Mieszkańcy bloków przy ulicy Staszica narzekają na swoje podwórko. – Przejść nie można, bo wszędzie stoi woda. A jak już się próbuje, to trzeba uważać, żeby nie wejść pod samochód – mówią mieszkańcy.
Pan Henryk Chabowski mieszka na parterze i doskonale widzi, co się dzieje na podwórku. – Pod naszymi oknami stale jeżdżą samochody, bo kierowcy korzystają ze skrótu, aby się tędy przebić na ulicę Staszica – mówi lokator. Problemem mieszkańców okolicznych bloków są również spore rozlewiska, które tworzą się po deszczu. – Młodzi taką kałużę przeskoczą. Starsi mieszkańcy mają kłopot. Czy tak powinno wyglądać podwórko w miejscu, gdzie mieszka kilkadziesiąt osób? – pyta pan Henryk.
Bloki przy ulicy przez lata należały do Miejskiego Zarządu Budynków. Lokatorzy wspominają, że przez lata prace przy kamienicach wykonywano minimalnym nakładem środków. Podobnie było z podwórkiem. – Poprzedni zarządca wysypał podwórko tłuczniem. Jak się okazuje, nie był to najlepszy pomysł. Efekt jest teraz taki a nie inny – mówi Dawid Budek z firmy Domestica, która obecnie zarządza budynkami.

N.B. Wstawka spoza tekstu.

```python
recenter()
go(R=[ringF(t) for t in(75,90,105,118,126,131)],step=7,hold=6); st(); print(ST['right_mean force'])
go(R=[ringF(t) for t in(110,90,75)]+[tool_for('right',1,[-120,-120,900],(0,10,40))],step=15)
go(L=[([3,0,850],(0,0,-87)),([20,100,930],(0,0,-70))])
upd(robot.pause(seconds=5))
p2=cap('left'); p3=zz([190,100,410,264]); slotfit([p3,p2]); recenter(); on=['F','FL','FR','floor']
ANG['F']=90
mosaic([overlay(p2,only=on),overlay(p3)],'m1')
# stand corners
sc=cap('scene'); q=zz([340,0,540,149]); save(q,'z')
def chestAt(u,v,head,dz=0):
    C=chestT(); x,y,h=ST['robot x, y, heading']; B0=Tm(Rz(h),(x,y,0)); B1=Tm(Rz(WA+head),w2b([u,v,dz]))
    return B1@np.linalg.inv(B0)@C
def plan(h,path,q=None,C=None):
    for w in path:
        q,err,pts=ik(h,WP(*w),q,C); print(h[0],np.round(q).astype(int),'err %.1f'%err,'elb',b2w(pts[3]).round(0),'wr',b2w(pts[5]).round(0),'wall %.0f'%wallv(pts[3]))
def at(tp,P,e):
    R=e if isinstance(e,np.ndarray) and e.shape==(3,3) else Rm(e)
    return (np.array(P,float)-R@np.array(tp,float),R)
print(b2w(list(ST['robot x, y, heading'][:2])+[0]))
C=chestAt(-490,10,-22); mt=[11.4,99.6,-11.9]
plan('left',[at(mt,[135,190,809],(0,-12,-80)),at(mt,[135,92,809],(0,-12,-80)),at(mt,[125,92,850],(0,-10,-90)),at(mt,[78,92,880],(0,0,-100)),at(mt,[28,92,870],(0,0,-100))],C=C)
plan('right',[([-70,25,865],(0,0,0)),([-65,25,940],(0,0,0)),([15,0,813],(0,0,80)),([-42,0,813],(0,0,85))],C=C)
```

Czy lokatorzy kamienicy są skazani na brodzenie po kostki w błocie? – Absolutnie nie. Wiemy o kłopotach mieszkańców. Wyrównamy podwórko mieszanką bitumiczną. To pokruszony asfalt z recyklingu. Taka nawierzchnia nie zostanie wymyta i z pewnością przetrwa lata. Nie możemy jednak zacząć prac, dopóki na podwórku stoi woda. Gdy tylko opadnie, ruszamy z pracami – zapowiada Budek.